Still, when one earthquake occurs, it’s only logical to expect another. Season 3 operates efficiently. There’s lots of Pearl Jam-era music cues, ostentatiously fancy locales, and such an onslaught of analogies, one wonders if any of these characters know how to tell a story plainly. (The first scene starts on Chuck walking down a hallway, dramatic music blaring behind him, but chords abruptly end the second someone starts into a simile.) In other words, the passionate fan base allotted behind “Billions” should be happy. But can they expect another monumental shift in Season 3? Can a show that went from “OK” to “damn fun” take another step forward?
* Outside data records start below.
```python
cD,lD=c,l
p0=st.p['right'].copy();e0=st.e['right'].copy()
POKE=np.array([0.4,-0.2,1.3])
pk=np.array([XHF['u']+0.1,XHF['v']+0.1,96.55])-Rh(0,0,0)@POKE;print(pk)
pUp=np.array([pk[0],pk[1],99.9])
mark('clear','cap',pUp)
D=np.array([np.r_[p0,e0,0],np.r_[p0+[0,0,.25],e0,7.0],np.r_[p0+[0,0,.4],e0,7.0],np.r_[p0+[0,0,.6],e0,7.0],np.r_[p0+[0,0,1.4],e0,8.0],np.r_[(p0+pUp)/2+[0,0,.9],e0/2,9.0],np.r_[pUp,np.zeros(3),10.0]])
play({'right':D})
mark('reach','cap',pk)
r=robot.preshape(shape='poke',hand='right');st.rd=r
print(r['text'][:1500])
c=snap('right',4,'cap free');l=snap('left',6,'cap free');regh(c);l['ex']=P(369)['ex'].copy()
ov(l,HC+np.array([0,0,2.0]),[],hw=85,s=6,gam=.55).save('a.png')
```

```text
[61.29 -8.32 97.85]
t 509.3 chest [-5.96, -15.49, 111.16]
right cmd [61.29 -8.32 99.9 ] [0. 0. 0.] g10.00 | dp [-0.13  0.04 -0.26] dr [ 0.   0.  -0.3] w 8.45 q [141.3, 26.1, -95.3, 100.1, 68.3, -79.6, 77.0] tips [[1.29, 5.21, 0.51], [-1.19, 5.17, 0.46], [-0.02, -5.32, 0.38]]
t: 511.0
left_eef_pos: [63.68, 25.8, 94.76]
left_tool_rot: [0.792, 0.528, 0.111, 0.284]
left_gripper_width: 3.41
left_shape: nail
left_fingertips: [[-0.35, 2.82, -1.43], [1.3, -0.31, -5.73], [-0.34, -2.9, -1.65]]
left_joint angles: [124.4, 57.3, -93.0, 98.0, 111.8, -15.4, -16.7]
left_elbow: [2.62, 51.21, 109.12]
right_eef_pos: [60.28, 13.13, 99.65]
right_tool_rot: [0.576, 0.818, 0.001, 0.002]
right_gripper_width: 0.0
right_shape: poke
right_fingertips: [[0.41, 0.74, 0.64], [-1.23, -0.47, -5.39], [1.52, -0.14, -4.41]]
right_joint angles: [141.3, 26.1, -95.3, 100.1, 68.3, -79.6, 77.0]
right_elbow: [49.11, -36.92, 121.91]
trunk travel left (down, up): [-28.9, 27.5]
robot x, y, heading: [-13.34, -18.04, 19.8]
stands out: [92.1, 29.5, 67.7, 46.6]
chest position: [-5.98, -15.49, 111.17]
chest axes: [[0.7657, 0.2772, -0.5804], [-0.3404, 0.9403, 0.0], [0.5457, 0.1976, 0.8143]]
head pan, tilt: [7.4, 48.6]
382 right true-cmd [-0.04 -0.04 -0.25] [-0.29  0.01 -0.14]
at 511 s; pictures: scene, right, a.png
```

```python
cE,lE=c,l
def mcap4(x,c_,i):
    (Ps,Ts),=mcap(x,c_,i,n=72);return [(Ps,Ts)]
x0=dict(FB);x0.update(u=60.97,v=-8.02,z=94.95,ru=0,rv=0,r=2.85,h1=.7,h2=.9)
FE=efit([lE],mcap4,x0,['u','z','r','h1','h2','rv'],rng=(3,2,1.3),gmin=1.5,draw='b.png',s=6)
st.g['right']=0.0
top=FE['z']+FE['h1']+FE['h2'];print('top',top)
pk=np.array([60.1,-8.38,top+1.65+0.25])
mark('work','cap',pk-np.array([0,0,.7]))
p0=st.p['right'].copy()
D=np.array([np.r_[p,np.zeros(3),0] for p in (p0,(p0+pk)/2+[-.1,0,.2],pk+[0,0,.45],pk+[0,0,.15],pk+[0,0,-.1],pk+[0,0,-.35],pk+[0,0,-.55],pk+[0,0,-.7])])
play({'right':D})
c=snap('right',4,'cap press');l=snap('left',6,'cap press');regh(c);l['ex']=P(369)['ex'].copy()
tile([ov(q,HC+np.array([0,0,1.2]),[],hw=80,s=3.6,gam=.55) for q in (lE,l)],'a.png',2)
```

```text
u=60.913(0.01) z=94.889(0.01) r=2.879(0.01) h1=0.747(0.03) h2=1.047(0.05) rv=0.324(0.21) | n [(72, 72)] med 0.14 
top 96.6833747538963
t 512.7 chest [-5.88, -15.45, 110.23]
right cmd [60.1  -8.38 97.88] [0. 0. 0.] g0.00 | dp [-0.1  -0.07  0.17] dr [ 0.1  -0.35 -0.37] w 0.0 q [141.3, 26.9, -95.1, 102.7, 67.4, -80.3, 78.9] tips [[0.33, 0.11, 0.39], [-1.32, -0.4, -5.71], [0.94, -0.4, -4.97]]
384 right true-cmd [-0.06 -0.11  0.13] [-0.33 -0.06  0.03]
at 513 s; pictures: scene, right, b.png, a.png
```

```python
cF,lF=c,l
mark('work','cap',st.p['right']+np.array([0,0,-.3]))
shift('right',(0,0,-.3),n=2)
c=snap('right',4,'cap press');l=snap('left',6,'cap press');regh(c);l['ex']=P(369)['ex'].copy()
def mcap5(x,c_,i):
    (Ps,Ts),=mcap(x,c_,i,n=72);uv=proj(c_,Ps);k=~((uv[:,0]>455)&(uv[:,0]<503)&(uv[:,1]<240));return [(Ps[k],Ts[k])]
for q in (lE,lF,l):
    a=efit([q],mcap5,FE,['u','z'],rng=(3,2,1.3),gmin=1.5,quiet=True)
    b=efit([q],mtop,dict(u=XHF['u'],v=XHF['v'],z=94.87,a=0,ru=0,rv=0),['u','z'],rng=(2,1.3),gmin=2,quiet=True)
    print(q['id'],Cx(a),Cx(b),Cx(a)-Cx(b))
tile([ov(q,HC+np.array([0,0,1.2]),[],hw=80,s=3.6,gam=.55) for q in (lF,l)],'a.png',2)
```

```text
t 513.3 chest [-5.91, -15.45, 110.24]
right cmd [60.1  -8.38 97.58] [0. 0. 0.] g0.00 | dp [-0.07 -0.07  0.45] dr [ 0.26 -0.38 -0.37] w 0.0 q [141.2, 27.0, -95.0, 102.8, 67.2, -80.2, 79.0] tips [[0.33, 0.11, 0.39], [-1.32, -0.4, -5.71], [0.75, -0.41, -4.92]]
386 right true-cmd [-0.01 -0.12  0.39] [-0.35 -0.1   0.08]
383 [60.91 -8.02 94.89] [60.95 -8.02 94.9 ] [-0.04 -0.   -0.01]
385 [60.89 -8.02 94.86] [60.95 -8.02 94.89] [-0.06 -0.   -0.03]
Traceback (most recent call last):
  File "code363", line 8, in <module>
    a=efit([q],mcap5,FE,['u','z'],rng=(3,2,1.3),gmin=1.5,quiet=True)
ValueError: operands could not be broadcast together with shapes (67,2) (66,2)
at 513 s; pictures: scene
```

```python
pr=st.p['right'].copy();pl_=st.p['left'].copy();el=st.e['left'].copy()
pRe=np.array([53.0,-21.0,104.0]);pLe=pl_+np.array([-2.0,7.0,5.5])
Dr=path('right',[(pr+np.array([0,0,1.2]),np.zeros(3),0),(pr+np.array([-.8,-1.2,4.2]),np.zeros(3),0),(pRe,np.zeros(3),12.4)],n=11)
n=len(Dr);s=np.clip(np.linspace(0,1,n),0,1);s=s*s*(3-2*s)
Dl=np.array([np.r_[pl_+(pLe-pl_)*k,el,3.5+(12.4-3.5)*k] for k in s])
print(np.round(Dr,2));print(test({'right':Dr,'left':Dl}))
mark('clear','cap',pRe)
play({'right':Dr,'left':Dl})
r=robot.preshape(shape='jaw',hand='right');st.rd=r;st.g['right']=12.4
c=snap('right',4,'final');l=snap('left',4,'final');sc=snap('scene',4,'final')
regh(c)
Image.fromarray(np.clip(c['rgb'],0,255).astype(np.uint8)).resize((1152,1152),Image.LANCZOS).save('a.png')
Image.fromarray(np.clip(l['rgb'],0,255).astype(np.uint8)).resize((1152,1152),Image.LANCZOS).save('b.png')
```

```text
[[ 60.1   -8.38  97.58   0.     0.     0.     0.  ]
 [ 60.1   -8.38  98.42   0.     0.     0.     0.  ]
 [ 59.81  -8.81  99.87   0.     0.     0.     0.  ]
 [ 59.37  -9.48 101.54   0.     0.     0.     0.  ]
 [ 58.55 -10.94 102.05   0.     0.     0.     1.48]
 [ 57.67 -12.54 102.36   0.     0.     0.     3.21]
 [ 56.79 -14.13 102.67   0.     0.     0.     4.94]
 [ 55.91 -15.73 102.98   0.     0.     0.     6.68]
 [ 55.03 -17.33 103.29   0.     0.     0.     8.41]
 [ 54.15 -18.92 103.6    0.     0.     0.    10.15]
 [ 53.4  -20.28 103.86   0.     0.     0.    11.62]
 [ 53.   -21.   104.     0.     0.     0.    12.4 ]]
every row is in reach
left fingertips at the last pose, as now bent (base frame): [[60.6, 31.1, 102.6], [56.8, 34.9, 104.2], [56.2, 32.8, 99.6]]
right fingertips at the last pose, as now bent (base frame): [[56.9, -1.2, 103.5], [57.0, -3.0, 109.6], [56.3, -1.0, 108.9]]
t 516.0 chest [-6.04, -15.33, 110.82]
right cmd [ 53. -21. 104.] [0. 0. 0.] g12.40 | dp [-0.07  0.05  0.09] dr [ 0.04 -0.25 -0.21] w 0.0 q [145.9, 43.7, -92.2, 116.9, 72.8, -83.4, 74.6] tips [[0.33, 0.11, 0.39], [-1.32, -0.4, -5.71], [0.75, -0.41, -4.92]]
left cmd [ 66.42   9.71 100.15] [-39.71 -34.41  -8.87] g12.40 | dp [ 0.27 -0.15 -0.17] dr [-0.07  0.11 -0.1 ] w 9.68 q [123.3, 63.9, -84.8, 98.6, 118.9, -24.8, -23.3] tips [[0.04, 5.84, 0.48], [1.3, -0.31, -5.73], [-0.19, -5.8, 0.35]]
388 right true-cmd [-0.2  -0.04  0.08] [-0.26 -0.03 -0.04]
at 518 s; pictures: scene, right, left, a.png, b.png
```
Billions Season 3 Paul Giamatti

The odds are better than one in a billion — perhaps far better, considering how well the show surpassed expectations by the end of Season 2 — but there are no new reasons to believe. Multiple episodes in the first five replicate the formula of the show’s best hour, with less impact. One starts with the ending and works it way back in time to explain how we get there. Another uses Axe’s imagination to show various scenarios before revealing which one actually happened. Both operate under the same guessing-game style back-and-forth that made “Golden Frog Time” sizzle, but both feel predictable in comparison. They work. They get the job done. But there are no tremors.

What’s there can be fundamentally compelling and opaquely peculiar. Axe and Chuck are always good for a few enthralling speeches and gleeful quips; just look to the two pros playing them. Lewis remains a riveting central figure, even as he rarely moves outside his steely, gravel-voiced comfort zone, and Giamatti brings more nuanced gestures, glances, and telling silences than the editor can keep up with. The same well-earned watchability follows Maggie Siff and Asia Kate Dillon, who stand out even in an uncommonly strong overall ensemble.

But there are also fun recurrences to read into. For instance, two men flaunt their fully exposed privates to the same man, and both times the dick-measuring challenge is extended as a “fuck you” to the rattled observer. Is this some sort of commentary on the toxic masculinity simultaneously embraced and mocked in “Billions”? The audience is exposed to the dangling wangs, as well, via multiple full-frontal shots of each guy. Is the fact that there are twice as many naked men as naked women in this ostensibly macho series a similar, if kinder, “fuck you” nudge to viewers at home? Akin to saying, “Hey, we know you’re loving these badass dudes, but don’t like them too much — they’re all still acting like dicks.”

Throw in fleeting odes to our temporary stay on this Earth and sharp jokes that seemingly come out of nowhere, and there are a lot of little treasures to discover in “Billions.” For those that want to look, there are probably more. (Your mileage out of certain performances may vary based on your tolerance for their characters.)

If the first season of the Showtime drama showed promise before disappointing (when compared to the “prestige TV” it looked to compete against at the Emmys, Globes, and general consensus), Season 2 eventually reorganized the basics to really surprise people; like following up a pop-out on a big swing by drilling a fastball right up the middle. (P.S. To properly honor “Billions,” this review needs far more analogies.) Overall, the series may just be trying to recreate that magnificent Giamatti moment, but now that “Billions” has shown it can get there, it’s worth keeping an eye on this hitter.

Grade: B

“Billions” airs new episodes Sundays at 10 p.m. ET on Showtime.